5.3.3 Substitute Options. Notwithstanding the provisions of Sections
5.3.1 and 5.3.2, in the event that the Company or an Affiliate consummates a
transaction described in section 424(a) of the Code (e.g., the acquisition of
property or stock from an unrelated corporation), persons who become Employees
or Consultants on account of such transaction may be granted Options in
substitution for options granted by their former employer. If such substitute
Options are granted, the Committee, in its sole discretion and consistent with
section 424(a) of the Code, may determine that such substitute Options shall
have an exercise price less than one hundred percent (100%) of the Fair Market
Value of the Shares on the Grant Date.
5.4 Expiration of Options.
5.4.1 Expiration Dates. Each Option shall terminate no later than the
first to occur of the following events:
(a) The date for termination of the Option set forth in the
written Award Agreement; or
(b) The expiration of ten (10) years from the Grant Date; or
(c) The expiration of one (1) year from the date of the Optionee's
Termination of Service for a reason other than the Optionee's death, Disability
or Retirement; or
(d) The expiration of three (3) years from the date of the
Optionee's Termination of Service by reason of Disability; or
(e) The expiration of three (3) years from the date of the
Optionee's Retirement (except as provided in Section
5.8.2 regarding Incentive Stock Options). 5.4.2 Death of Optionee.
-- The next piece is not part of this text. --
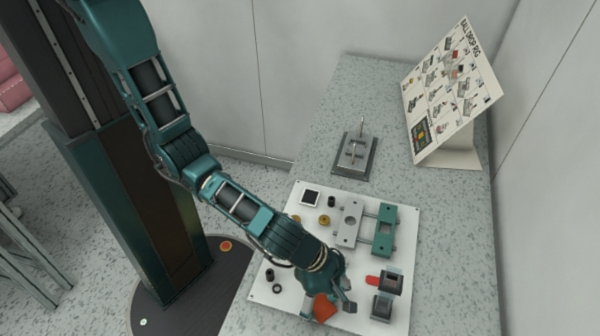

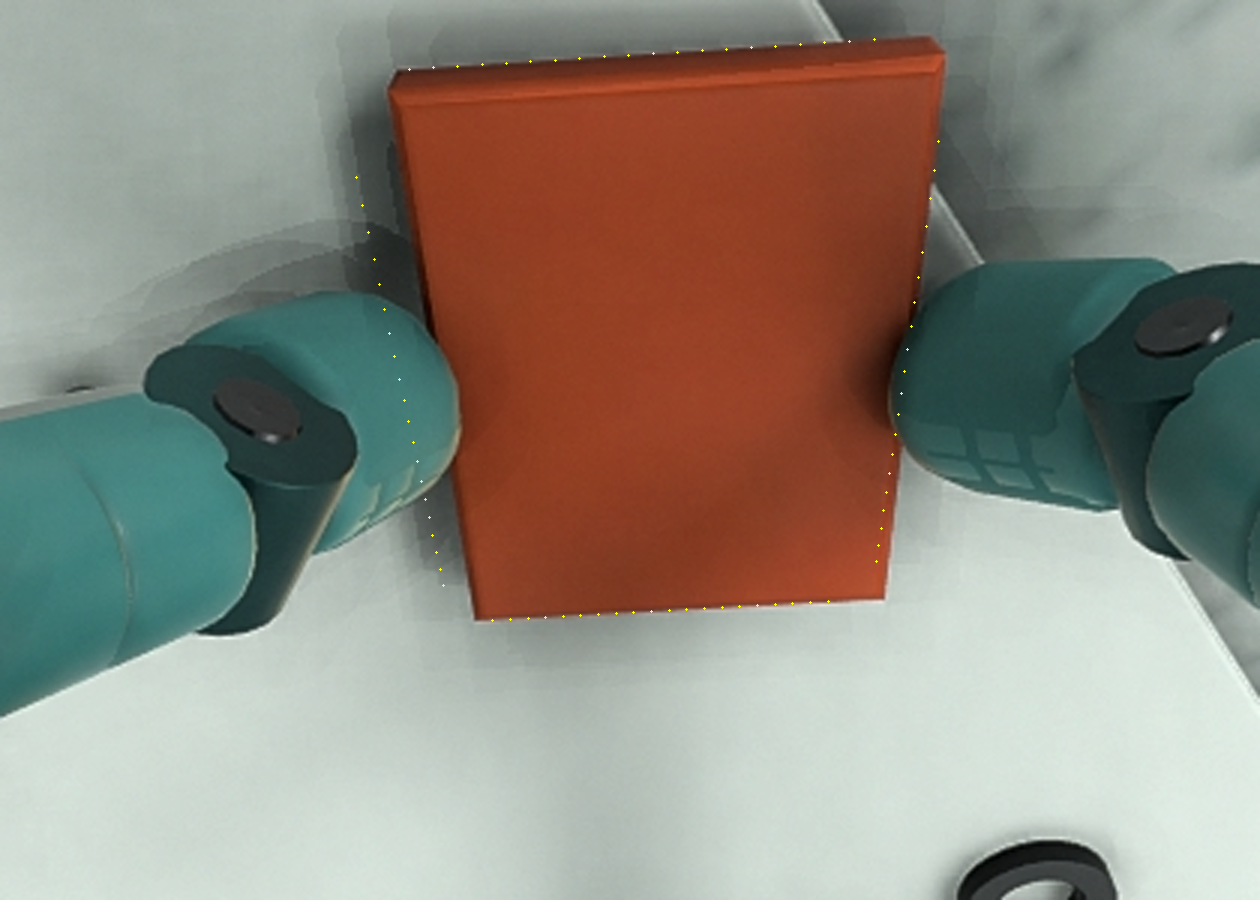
Notwithstanding Section 5.4.1, if an Optionee dies prior to the expiration of
his or her options, the Committee, in its discretion, may provide that his or
her options shall be exercisable for up to three (3) years after the date of
death.
5.4.3 Committee Discretion. Subject to the limits of Sections 5.4.1 and
5.4.2, the Committee, in its sole discretion, (a) shall provide in each Award
Agreement when each Option expires and becomes unexercisable, and (b) may, after
an Option is granted, extend the maximum term of the Option (subject to Section
5.8.4 regarding Incentive Stock Options).
5.5 Exercisability of Options. Options granted under the Plan shall be
exercisable at such times and be subject to such restrictions and conditions as
the Committee shall determine in its sole discretion. After an Option is
granted, the Committee, in its sole discretion, may accelerate the
exercisability of the Option. However, in no event may any Option granted to a
Section 16 Person be exercisable until at least six (6) months following the
Grant Date (or such shorter period as may be permissible while maintaining
compliance with Rule 16b-3).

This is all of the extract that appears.